THE EAST OF ENGLAND is regarded by many as a middle-class holiday playground. At one end is Constable Country, and at the other the "Blackpool" of the Fens.

It is the centre of the British bulb-growing industry and produces thousands of tonnes of sugar-beet. The Broads give pleasure to many in the summer and through Felixstowe and King's Lynn pass import and export tourists for the Low Countries.

But the East of England is more than this — it is a thriving transport area of Britain. Felixstowe Dock is a close competitor with Europe's busiest port — Rotterdam. King's Lynn has a thriving unaccompanied trailer business through Norfolk Lines at Atlas Wharf.
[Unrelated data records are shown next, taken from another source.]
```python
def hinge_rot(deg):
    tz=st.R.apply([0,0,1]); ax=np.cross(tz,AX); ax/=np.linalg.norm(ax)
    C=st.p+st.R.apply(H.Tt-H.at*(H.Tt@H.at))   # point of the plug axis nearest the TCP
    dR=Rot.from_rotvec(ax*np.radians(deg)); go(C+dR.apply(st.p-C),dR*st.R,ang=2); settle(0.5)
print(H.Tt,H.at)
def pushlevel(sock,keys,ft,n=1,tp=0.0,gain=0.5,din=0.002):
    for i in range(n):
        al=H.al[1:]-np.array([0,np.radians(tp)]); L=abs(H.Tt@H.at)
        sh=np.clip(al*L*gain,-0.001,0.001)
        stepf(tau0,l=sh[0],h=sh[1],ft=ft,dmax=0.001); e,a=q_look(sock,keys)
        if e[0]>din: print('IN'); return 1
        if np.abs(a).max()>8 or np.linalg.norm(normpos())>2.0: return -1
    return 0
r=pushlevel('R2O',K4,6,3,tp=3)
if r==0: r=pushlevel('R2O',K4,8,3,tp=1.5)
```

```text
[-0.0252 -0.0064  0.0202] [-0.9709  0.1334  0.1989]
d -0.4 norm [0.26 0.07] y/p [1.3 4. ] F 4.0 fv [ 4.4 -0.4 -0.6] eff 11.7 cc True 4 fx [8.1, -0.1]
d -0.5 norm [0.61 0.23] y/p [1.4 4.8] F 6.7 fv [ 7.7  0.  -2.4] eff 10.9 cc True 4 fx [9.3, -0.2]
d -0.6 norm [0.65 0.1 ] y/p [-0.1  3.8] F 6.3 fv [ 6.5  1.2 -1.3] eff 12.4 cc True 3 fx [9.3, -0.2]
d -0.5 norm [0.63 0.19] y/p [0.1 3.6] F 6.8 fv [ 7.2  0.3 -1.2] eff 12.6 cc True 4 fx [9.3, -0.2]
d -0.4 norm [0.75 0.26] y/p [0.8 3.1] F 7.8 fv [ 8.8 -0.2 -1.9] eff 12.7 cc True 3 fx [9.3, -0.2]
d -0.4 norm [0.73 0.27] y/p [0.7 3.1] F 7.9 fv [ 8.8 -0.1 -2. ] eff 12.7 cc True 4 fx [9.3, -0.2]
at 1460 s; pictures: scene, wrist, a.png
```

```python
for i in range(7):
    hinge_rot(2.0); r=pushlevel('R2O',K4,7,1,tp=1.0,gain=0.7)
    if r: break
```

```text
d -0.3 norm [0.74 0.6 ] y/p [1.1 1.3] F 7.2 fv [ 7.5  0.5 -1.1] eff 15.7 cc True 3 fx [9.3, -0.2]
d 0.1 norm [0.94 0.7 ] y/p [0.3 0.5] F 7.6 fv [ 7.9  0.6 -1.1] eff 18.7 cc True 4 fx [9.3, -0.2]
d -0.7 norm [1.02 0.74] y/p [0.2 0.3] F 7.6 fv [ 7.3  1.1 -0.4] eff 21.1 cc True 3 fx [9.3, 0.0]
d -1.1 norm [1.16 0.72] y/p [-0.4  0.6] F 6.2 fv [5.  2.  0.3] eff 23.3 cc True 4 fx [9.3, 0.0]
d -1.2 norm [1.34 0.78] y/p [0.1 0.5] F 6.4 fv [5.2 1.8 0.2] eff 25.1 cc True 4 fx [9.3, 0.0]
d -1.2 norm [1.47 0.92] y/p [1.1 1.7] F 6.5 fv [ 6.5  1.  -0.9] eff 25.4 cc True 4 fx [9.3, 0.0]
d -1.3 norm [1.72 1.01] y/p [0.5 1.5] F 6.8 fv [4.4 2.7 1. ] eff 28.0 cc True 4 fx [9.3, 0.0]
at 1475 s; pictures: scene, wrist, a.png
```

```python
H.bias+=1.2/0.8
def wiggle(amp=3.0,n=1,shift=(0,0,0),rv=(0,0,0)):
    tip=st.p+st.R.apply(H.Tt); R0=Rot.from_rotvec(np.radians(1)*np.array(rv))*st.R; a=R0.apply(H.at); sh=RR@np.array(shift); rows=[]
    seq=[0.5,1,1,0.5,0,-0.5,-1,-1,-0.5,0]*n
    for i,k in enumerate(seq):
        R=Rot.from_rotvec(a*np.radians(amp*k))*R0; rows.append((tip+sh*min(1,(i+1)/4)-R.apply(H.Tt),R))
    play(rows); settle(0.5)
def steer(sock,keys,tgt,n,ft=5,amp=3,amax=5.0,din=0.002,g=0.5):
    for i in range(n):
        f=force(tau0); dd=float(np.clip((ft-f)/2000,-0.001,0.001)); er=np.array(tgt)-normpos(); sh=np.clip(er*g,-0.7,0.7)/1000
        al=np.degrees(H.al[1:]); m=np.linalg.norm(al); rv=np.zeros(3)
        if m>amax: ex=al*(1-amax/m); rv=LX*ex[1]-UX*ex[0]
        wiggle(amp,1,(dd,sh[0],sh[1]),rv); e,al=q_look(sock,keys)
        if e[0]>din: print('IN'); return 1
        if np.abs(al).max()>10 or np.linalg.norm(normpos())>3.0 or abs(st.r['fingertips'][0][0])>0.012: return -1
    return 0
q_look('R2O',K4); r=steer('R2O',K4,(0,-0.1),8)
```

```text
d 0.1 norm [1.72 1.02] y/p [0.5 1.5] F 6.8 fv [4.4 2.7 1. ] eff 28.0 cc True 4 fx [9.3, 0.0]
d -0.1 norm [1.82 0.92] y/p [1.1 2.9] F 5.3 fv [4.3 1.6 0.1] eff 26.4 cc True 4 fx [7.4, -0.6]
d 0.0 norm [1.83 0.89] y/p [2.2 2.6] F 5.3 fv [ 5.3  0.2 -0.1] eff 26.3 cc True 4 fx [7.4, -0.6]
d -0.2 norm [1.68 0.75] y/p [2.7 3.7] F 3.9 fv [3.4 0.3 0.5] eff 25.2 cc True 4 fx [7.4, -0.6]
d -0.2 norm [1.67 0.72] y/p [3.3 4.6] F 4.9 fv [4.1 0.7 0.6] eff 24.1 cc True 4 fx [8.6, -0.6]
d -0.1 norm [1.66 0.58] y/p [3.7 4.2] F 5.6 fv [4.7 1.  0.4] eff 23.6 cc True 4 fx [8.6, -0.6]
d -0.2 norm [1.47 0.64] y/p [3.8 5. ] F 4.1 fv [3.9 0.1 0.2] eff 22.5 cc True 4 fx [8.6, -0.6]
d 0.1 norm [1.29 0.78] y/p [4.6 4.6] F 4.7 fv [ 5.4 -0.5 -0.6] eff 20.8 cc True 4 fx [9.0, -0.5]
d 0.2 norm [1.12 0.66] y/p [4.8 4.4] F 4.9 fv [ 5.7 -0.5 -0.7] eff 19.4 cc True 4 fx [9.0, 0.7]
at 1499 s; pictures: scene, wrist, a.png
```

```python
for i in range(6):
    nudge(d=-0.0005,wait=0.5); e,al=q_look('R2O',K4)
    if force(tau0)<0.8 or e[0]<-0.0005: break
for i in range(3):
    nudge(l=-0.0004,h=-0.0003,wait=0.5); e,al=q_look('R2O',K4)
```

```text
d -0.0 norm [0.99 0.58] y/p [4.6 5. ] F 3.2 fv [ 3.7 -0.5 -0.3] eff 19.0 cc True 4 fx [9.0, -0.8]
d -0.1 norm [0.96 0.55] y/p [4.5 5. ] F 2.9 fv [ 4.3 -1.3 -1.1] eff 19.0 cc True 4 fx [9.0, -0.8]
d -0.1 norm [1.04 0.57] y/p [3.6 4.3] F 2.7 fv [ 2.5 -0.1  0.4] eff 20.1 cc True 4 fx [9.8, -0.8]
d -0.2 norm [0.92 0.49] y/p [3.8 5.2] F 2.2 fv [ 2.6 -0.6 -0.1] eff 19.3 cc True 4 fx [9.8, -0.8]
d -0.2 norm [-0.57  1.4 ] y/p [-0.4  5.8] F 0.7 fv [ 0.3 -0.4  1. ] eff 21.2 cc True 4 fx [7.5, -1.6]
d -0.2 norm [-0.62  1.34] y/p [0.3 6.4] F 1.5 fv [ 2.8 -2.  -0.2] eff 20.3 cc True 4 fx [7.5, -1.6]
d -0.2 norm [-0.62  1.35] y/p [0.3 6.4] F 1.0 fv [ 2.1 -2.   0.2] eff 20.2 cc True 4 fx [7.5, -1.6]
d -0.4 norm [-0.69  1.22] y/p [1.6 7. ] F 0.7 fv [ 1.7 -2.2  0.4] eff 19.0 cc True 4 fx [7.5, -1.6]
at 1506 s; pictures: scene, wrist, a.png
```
The European renowned business of Crane Fruehauf was born in a blacksmith's shop at Dereham. Its products today are operating in the more remote regions of Siberia.

The area's sugar-beet crop caters for the sweet tooth of Britain. The products of the bulb fields will enhance British gardens in the spring of 1985 as they have done for decades.

In East Anglia there is a thriving road transport industry, housing manufacturers too numerous to mention here.

There are many very successful hauliers working hard within the shadows of the dreamy spires of the colleges of Cambridgeshire. The area probably contains a larger percentage of Britain's 68,000 owner-operators than any other area in the country.

What then does it lack? The answer is, easy access. This thriving part of Britain demands better lines of communication. When Parliamentary lobbies have run out of arguments for the M25 and London's Archway scheme, perhaps they will turn their attention to the East of England.